2009-04-23 14:17:10 | 日記・エッセイ・コラム
さしたる意味はないけれど、冬の間カラダが重たかったのでウエイトコントロールをやり出したら、一ヶ月ほどで2kほど体重が落ちた。それに伴って血圧も下がってきた。昔、一ヶ月で15k落としたことがあるが、すぐ元に戻ってしまつたので、今回は半月500gの気持ちでいる。
カロリーの低いものばかり食べているので効果はあるようだ。長く日記をつけるような気持ちでやつているので、カラダのほどにココロのほうは、喜びというかあまりコンコンとノックしない。つまり耐え難きを耐えの気持ちでやっているからか、結果は先の方だ。健康は自己管理というが、よくよく考えてみればほんとうに人間は不自由なイキモノだ。


生きていること。

2009-04-21 19:47:33 | 日記・エッセイ・コラム
三歳になる孫の手を繋いで歩いていたら、突然に孫が唄いだした。「♪僕らはみんな生きている。生きているから歩くんだ。手の平を太陽に・・♪」。僕はびっくりした。孫に「その歌を知っているの?」。孫は「アンパンマン」。ああ、なるほどと思った。その歌の作詩はアンパンマンの産みの親、やなせたかしさんの作品だ。たぶんいつもそのアニメを見ているのだろう。天気が良いので気持ちからよほど、孫もついその歌が口に出たのか。子どもは素直だ。

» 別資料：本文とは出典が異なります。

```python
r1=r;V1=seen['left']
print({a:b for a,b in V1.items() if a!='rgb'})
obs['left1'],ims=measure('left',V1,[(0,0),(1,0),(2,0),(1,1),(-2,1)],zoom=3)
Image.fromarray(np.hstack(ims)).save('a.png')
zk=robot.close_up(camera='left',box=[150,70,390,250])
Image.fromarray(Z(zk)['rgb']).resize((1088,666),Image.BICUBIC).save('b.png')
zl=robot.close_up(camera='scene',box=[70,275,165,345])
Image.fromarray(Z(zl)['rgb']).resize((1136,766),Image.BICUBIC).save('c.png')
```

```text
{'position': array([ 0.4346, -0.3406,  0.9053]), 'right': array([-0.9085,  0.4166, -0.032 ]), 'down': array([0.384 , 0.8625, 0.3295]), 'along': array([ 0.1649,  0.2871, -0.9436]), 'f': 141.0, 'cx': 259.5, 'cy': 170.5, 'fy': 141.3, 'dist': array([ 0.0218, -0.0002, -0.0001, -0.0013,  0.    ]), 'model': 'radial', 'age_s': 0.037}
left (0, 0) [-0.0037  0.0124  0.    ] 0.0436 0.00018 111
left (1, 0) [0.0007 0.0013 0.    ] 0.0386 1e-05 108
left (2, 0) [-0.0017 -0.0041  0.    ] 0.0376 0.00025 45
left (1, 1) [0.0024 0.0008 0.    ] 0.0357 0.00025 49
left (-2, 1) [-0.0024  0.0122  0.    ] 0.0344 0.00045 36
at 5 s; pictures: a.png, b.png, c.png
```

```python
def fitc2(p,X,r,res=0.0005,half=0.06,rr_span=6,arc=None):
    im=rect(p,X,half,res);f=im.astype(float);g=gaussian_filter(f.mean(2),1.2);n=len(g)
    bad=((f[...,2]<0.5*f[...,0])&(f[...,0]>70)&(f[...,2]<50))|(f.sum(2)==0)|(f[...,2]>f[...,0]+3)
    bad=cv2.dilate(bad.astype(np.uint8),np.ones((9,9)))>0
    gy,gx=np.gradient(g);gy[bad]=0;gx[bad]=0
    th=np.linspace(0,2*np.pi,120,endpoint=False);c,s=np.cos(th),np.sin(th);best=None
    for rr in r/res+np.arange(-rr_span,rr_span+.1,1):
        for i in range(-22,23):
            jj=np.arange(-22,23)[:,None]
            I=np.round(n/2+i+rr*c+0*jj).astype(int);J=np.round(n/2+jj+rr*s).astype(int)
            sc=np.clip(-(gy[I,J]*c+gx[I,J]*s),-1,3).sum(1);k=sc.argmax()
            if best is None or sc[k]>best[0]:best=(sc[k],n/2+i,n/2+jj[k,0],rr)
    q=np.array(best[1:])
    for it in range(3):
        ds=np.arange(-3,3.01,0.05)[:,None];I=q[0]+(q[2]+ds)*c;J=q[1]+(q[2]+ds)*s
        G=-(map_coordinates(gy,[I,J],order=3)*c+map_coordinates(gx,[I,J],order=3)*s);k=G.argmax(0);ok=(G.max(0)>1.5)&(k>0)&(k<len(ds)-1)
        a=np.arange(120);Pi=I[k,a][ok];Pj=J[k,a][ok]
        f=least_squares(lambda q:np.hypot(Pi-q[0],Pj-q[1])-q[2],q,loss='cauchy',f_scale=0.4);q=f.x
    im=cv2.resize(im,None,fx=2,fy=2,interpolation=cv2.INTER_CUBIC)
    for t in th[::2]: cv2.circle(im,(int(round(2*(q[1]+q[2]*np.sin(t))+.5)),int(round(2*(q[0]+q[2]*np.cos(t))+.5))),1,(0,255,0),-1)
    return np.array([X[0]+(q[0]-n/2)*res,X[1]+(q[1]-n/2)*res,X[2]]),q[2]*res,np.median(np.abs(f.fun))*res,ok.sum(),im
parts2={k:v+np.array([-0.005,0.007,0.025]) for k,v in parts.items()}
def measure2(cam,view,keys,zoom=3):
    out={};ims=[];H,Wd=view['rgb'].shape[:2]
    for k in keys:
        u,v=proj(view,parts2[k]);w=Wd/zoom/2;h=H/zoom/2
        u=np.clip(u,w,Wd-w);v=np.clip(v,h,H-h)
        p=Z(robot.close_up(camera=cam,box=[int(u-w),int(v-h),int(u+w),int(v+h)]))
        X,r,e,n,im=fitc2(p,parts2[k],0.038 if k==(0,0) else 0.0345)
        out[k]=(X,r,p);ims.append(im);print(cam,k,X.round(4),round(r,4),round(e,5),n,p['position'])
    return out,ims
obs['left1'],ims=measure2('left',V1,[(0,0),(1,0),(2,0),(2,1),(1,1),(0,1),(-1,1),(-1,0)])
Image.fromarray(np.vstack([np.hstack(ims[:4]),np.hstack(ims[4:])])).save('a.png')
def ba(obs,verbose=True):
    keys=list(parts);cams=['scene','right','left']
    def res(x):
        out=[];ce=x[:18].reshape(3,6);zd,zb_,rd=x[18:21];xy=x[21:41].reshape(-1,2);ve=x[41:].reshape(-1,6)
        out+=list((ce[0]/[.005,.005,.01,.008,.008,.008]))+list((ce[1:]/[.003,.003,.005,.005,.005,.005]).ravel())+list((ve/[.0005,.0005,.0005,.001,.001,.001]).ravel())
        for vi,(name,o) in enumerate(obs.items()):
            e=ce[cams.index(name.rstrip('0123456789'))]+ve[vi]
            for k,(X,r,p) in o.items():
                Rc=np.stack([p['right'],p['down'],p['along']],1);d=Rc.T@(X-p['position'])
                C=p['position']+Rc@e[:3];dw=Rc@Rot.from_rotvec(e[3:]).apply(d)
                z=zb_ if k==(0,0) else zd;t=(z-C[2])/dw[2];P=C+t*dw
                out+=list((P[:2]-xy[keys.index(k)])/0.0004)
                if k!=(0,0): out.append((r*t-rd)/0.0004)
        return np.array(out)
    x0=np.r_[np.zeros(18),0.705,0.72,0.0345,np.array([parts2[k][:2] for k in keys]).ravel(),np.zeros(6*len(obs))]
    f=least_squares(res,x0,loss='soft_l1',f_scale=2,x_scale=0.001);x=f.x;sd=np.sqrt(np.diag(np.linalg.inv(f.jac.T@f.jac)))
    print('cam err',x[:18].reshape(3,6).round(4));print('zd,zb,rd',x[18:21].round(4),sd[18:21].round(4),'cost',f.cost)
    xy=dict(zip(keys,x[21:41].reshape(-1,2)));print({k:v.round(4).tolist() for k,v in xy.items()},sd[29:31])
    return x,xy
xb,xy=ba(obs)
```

テレビのニュースを見ていたら、福岡市の「生活給付金」対策室の様子が写されていた。てんてこまいかどうかは解らないが、役所の人たちが忙しそうに届いた給付金の書類をチェックしていた。国からの縦に届いた指示を市民という横に流すために働いている役所の人の様子が画面に写し出されていた。この国は国債をまた発行すると言う。そしてある国に3000億ドルの支援をすると言う。バラまきは政治の究極なのか。格差と貧困という言葉が、今、この国のスタンダードになっている。それは政治のキーワードにもなっている。選挙はいつも庶民を翻弄させる。よくよく考えてみると、貧困はこの国の政治にあるのかなと思ってしまった。
子どもは生きている。無垢である。